A principal apresentação ficou a cargo da assessora de Inclusão e Diversidade do Tribunal Superior Eleitoral (TSE), Samara Pataxó, bacharel em Direito pela Universidade Federal da Bahia (UFBA). Ao fazer referência à sua própria experiência como universitária, a jurista destacou que, para os jovens oriundos de comunidades indígenas, a chegada à universidade é acompanhada de “um choque” em relação às suas expectativas.
“Eu queria entrar na universidade para aprender as leis e ajudar o meu povo. Mas, quando cheguei, não obtinha aprendizado que eu pudesse aplicar à vida da minha aldeia, apenas teorias que fugiam da minha realidade”, relatou Samara. Segundo ela, a angústia em relação à permanência na universidade era um desafio comum entre os estudantes de origem semelhante à sua. “Ouvi relatos de outros alunos que, assim como eu, tiravam notas baixas e pensavam em ir embora.”
Direito garantido
Samara Pataxó lembrou que a promulgação da Constituição Federal (CF/88) foi um marco na garantia de direitos para os povos indígenas. “O artigo 231 diz que são reconhecidos aos índios sua organização social, costumes, línguas, crenças e tradições, e os direitos originários sobre as terras que tradicionalmente ocupam, competindo à União demarcá-las, proteger e fazer respeitar todos os seus bens”, citou.
Segundo a assessora do TSE, a inclusão de um capítulo específico para tratar dos povos originários foi providencial porque, até então, inexistiam dispositivos em defesa de seus direitos específicos.
A CF também garante aos povos indígenas, como informou Samara Pataxó, um modelo próprio de aprendizagem — o que abriu o caminho para a consolidação de escolas “no seio das comunidades”, que valorizam suas línguas, rituais e tradições.
“Isso também não existia no contexto anterior. Os indígenas não eram considerados cidadãos e eram forçados a um processo de aculturação. Isso prevalecia dentro das escolas por causa do modelo de educação. O indígena tinha que aprender o idioma português, não podia falar sua língua materna, não podia ser quem era.”, ressaltou.

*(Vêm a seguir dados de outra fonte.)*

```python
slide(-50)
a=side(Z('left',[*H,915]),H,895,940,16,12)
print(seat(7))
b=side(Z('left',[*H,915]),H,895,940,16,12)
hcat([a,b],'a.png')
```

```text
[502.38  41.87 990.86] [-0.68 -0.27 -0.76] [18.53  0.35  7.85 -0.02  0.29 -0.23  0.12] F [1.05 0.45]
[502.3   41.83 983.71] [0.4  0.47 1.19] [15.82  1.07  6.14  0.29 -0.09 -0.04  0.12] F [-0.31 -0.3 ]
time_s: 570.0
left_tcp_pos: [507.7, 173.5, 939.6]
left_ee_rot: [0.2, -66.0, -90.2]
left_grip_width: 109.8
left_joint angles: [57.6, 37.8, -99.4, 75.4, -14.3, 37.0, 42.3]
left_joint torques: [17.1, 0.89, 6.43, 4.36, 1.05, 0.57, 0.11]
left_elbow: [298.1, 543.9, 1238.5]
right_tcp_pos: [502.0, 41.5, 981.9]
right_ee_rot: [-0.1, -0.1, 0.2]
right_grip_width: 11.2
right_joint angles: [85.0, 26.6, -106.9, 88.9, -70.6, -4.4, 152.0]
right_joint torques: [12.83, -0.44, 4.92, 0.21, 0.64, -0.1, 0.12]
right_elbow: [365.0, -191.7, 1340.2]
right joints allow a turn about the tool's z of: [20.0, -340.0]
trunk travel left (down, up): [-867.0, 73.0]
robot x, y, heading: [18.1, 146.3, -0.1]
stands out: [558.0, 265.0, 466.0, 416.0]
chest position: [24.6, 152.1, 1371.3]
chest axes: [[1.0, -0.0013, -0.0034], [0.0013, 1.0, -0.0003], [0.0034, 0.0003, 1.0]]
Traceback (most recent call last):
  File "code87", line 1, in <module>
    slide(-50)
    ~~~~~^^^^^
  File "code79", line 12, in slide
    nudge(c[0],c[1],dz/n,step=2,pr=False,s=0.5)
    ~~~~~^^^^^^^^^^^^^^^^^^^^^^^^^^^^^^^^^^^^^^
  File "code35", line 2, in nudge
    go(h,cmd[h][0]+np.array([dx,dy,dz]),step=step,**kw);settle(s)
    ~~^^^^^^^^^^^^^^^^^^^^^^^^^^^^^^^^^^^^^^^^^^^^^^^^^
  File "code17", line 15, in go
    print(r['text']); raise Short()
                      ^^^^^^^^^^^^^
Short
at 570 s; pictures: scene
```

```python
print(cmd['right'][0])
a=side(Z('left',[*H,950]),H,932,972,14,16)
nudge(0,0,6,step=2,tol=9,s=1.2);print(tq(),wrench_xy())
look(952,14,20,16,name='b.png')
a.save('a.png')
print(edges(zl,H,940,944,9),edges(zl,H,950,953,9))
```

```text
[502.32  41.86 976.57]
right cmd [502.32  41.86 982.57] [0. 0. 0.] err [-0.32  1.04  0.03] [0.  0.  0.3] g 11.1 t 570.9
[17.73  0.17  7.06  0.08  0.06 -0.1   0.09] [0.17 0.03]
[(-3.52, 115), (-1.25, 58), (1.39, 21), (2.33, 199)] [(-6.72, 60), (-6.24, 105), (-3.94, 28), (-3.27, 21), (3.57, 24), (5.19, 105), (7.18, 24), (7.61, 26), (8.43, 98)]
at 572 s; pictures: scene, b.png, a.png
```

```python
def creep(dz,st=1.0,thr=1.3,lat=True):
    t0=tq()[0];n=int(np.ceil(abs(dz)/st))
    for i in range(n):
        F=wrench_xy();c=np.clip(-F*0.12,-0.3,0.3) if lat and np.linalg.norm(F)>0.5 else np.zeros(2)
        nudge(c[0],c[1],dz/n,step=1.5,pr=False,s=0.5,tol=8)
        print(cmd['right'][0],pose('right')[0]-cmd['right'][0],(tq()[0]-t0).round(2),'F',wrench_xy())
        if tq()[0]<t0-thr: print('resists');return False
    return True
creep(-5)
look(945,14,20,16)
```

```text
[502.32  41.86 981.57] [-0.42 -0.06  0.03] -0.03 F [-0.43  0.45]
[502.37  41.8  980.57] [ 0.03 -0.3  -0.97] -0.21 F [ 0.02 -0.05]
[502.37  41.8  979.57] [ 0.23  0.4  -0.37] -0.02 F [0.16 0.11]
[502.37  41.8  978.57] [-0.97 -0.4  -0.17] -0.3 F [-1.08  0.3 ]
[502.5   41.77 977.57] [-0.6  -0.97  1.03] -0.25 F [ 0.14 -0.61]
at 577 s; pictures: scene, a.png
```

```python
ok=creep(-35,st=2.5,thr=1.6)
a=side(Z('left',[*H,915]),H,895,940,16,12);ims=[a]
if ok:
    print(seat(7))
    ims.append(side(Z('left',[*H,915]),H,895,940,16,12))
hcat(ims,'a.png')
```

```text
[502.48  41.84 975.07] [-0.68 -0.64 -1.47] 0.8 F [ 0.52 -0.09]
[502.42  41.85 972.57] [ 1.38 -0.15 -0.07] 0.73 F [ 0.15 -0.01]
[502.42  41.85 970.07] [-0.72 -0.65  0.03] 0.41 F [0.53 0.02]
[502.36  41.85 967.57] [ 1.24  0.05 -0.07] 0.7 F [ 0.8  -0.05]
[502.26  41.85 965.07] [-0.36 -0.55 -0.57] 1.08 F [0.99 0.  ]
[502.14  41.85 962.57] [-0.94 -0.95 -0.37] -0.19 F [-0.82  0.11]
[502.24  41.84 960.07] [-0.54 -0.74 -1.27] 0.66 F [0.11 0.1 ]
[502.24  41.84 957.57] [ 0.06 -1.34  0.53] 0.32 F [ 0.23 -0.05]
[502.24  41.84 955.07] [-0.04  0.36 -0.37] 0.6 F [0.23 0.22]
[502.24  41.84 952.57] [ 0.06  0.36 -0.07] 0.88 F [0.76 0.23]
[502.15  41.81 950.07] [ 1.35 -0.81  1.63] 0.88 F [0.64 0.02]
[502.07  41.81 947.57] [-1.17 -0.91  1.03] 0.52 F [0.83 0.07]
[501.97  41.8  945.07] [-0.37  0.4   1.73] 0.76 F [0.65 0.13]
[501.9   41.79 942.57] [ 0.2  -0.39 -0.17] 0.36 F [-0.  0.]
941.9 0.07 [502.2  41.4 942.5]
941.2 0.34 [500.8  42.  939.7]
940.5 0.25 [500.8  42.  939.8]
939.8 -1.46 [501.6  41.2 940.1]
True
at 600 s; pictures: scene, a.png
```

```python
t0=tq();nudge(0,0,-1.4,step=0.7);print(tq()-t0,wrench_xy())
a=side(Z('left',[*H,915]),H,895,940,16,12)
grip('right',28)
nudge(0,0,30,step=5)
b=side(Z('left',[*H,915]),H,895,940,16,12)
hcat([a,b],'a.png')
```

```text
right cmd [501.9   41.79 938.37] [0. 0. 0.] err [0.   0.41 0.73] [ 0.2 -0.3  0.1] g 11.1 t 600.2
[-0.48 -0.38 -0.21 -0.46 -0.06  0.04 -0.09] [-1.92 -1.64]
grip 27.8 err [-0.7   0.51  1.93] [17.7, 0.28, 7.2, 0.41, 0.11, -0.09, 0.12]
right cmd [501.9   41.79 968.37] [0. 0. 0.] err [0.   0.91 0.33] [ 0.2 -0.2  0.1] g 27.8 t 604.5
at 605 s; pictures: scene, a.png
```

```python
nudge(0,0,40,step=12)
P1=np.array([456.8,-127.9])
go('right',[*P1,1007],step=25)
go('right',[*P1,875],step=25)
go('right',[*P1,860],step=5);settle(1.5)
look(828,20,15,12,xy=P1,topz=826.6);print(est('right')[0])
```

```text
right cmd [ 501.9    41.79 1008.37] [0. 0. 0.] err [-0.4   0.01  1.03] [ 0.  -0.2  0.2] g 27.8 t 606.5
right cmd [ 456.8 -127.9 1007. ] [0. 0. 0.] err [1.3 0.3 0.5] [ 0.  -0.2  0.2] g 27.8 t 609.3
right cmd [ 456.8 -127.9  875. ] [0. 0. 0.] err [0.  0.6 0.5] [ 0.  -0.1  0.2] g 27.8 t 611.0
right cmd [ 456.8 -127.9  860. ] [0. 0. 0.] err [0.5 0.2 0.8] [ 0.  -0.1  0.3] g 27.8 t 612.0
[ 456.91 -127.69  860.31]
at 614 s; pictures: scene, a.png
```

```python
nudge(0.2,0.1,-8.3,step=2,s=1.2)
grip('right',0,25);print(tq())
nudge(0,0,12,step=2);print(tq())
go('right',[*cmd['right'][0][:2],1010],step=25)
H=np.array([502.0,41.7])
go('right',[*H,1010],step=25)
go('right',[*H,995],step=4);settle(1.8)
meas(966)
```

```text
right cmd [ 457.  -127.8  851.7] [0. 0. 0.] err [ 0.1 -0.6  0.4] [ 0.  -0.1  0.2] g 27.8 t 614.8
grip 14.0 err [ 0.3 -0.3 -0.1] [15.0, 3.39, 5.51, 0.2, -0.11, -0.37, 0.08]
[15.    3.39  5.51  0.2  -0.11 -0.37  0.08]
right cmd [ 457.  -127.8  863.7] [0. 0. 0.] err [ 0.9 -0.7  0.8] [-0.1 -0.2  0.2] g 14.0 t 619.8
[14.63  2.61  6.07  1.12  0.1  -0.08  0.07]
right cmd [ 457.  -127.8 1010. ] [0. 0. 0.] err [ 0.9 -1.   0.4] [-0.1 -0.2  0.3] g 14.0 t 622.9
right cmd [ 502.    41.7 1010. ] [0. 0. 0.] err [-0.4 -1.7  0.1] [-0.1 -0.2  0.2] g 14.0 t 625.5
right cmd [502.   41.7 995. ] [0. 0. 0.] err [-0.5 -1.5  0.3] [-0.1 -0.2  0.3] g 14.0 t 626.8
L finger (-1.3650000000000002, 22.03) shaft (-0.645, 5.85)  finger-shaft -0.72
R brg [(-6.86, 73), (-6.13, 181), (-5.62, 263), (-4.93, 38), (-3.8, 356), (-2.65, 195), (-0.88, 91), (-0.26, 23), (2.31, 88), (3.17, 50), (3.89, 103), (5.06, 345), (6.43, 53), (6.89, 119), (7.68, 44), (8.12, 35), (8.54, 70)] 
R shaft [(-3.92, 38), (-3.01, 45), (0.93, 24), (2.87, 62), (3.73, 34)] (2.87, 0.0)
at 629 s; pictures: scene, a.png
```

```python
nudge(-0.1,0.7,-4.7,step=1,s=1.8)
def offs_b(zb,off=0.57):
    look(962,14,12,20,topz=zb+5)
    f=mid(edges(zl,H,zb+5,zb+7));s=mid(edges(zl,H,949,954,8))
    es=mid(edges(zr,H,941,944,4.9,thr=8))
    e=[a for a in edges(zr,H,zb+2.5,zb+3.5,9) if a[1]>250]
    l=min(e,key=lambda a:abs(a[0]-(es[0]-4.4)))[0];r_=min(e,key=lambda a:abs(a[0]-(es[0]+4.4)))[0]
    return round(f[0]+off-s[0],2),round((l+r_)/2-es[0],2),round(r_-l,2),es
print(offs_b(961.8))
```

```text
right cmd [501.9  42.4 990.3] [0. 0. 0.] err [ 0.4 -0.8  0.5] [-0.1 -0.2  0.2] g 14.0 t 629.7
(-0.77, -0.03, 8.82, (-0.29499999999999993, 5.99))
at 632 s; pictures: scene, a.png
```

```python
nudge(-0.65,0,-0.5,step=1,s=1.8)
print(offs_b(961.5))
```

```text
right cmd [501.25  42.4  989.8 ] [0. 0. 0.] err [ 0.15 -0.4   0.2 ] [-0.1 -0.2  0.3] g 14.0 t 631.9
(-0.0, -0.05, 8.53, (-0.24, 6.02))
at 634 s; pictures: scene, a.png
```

Por fim, a advogada destacou a necessidade de mais iniciativas para promover a inclusão e a afirmação dos povos originários. “Até agora, discutem-se políticas de permanência na universidade. E quanto ao ingresso no mercado de trabalho? Já existe reserva de vagas para negros em concursos públicos. Mas para indígenas e quilombolas, ainda não há. É preciso pensar nisso também”, provocou.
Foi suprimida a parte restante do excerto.